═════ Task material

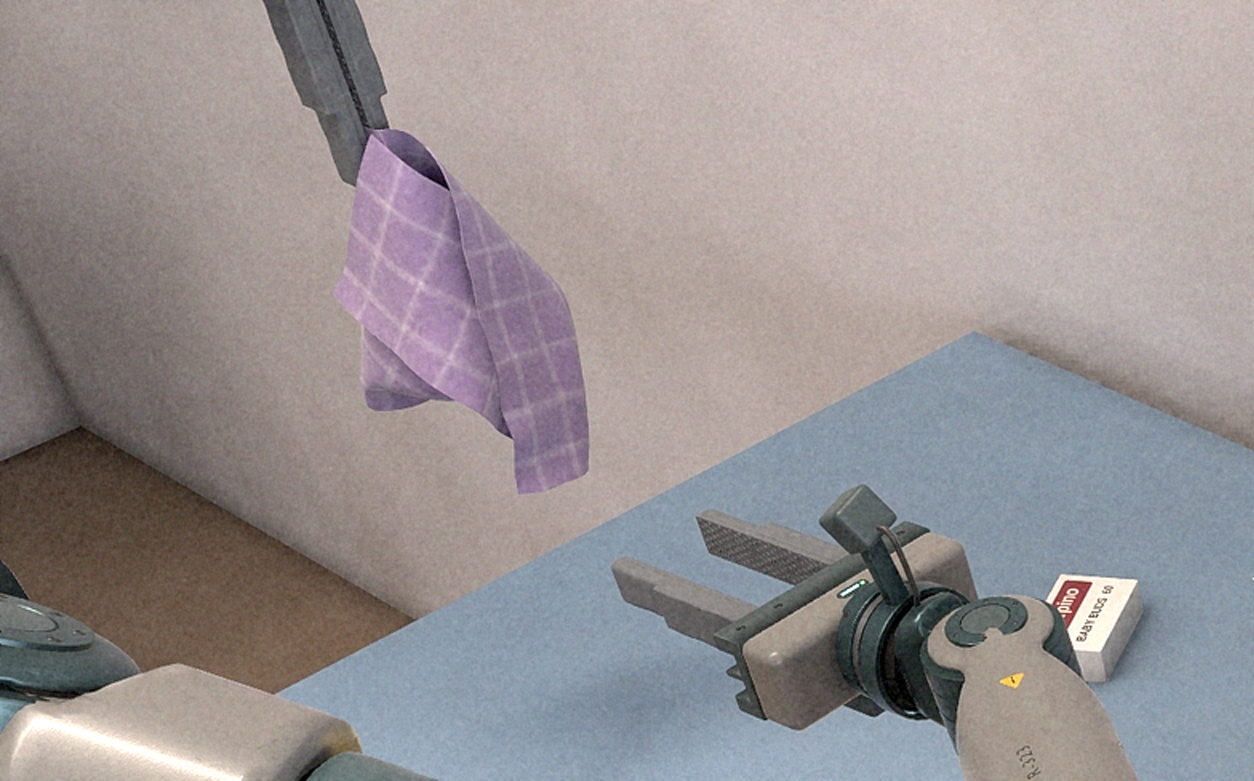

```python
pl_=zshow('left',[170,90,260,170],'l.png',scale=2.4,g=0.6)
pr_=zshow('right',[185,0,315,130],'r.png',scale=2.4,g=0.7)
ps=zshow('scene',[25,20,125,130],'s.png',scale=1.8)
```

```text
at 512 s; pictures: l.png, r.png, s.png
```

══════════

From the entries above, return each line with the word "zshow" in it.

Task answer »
pl_=zshow('left',[170,90,260,170],'l.png',scale=2.4,g=0.6)
pr_=zshow('right',[185,0,315,130],'r.png',scale=2.4,g=0.7)
ps=zshow('scene',[25,20,125,130],'s.png',scale=1.8)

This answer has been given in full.